The most eye-stealing highlight is the Flash Charging technology, which works in conjunction with the latest Blade Battery 2.0.
– Charging from 10% to 70% takes only 5 minutes.
– To charge to 97%, it only takes 9 minutes.
– Even in temperatures as low as -30°C, it can still be fast-charged in 12 minutes.



All great and I’d love it BUT
Will it track the shit out of me?
And before anyone goes “But Murrica!”, I don’t give a shit. I don’t care who wants to spy on me, the USA, China, Russia, fuck all those dictator governments, I want NOBODY spying on me.
I want MY car, if I really need one, to be MY car, and nobody else’s.
They have Android Auto and Apple’s car thing, so yeah.
I think that if the cars themselves had hidden malicious spy shit, other manufacturers would be paying some very concerned journalists to keep pointing it out.
They don’t point it out because they all do it. Mozilla did a study, reviewed 25 major car brands, said it couldn’t recommend any of them for data privacy.

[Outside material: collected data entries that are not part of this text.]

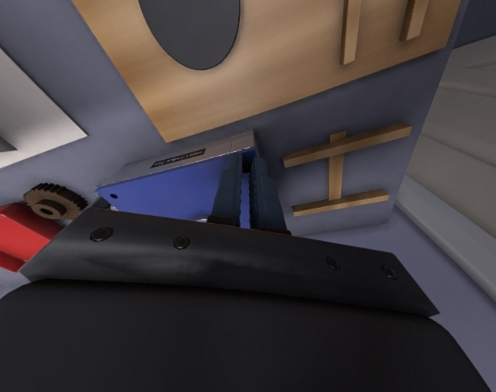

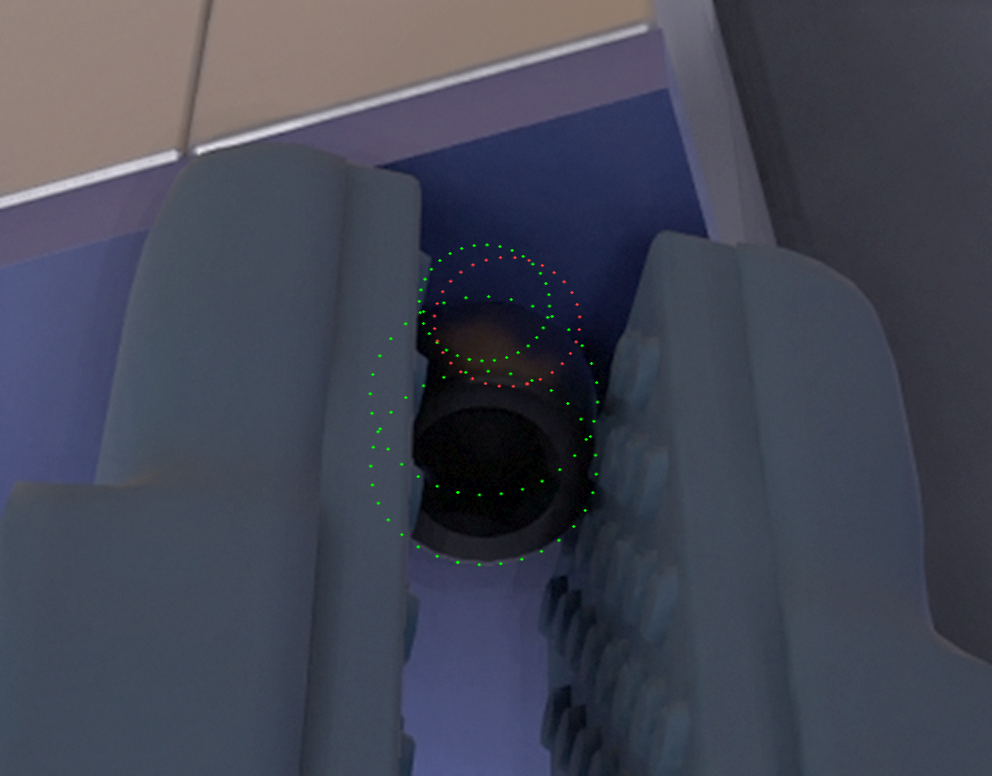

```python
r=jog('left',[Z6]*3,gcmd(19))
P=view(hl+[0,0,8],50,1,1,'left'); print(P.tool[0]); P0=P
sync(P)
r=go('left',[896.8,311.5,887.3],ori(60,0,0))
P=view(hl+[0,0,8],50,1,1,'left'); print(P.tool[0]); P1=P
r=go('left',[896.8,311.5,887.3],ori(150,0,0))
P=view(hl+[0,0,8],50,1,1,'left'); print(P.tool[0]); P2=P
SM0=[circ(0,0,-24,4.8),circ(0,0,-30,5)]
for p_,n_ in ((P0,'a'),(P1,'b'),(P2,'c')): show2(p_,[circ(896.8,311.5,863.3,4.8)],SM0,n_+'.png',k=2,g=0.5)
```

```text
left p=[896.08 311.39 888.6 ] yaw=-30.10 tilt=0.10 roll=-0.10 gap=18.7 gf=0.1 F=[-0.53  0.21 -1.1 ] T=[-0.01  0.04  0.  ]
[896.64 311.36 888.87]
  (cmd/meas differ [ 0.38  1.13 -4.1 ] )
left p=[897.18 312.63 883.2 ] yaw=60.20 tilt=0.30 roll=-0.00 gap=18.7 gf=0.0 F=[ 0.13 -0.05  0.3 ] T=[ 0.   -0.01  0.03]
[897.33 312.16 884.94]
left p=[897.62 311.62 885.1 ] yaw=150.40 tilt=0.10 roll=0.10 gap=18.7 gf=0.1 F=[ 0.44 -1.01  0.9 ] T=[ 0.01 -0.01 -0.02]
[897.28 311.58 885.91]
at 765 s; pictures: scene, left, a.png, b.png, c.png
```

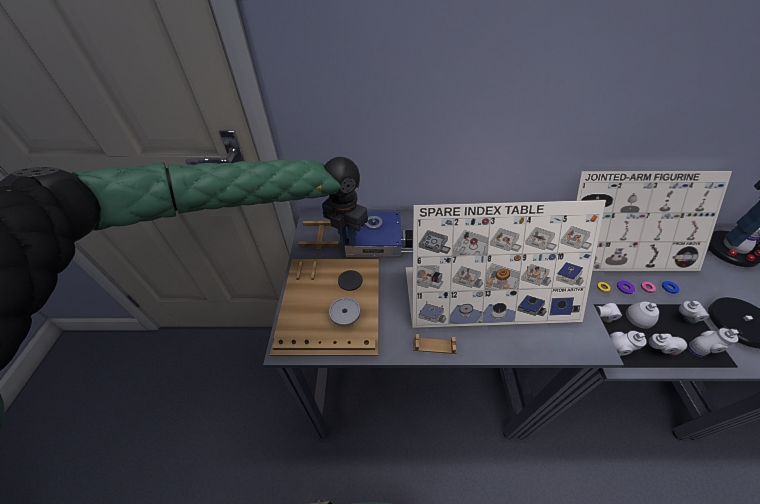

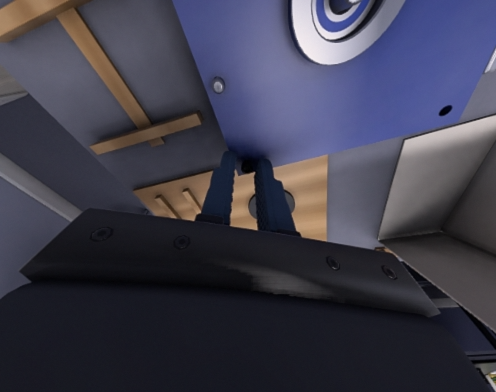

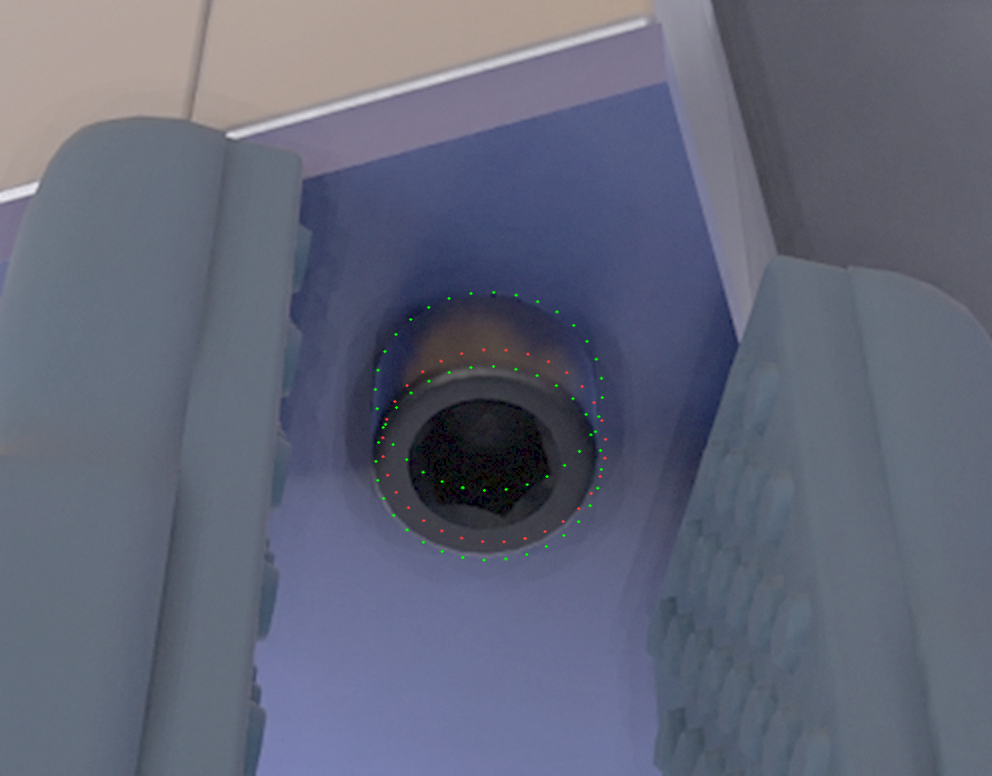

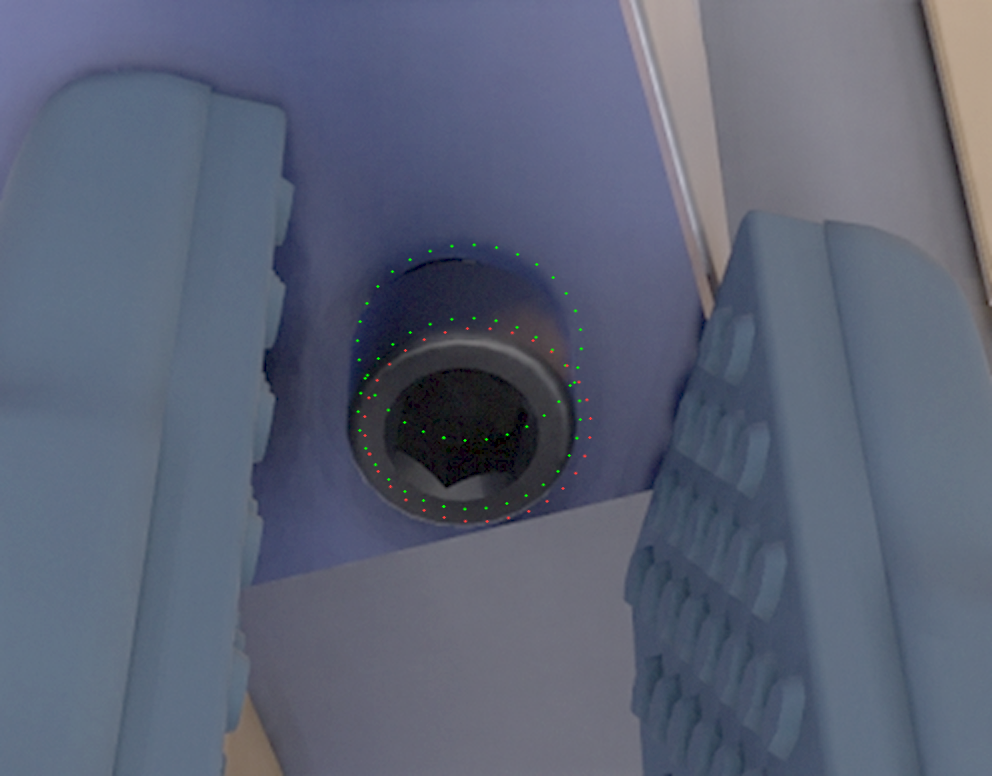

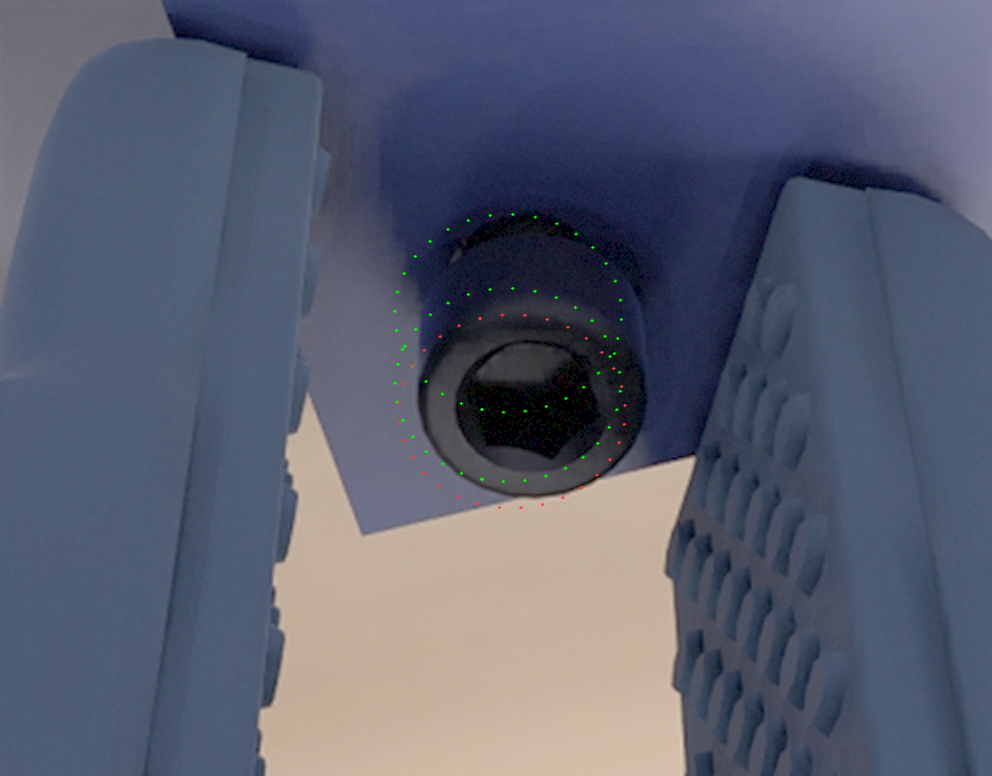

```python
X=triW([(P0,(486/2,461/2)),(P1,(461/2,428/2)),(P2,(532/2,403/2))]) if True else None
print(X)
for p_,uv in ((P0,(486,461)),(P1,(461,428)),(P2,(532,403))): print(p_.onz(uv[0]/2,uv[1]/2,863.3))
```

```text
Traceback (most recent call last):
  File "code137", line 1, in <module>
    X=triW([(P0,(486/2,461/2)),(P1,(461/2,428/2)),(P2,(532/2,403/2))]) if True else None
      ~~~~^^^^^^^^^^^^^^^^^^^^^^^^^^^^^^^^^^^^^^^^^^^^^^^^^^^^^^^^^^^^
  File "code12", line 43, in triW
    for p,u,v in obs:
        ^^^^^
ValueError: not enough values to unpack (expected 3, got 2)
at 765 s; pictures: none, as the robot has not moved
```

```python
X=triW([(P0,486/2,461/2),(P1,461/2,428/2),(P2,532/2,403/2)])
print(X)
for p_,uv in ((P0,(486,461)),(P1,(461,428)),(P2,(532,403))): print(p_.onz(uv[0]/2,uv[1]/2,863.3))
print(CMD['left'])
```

https://www.mozillafoundation.org/en/blog/privacy-nightmare-on-wheels-every-car-brand-reviewed-by-mozilla-including-ford-volkswagen-and-toyota-flunks-privacy-test/
I assume OP meant undisclosed spying. Everything else would be up to local legislation, and that’s probably not great anywhere tbh
I can’t find their actual terms and conditions, but BYD’s privacy-washing page says they’re compliant to the GDPR and the EU Guidelines on Personal Data Protection in Connected Vehicles, whatever good that does
Well, it’s technically disclosed in fine print I’m sure, but hardly anybody is aware of the level of snooping their car is actually doing. There is no need or room for undisclosed spying, it is already spying on pretty much everything you do inside it or on phones connected to it, in the US anyway. I don’t know how much better protections are in the EU either.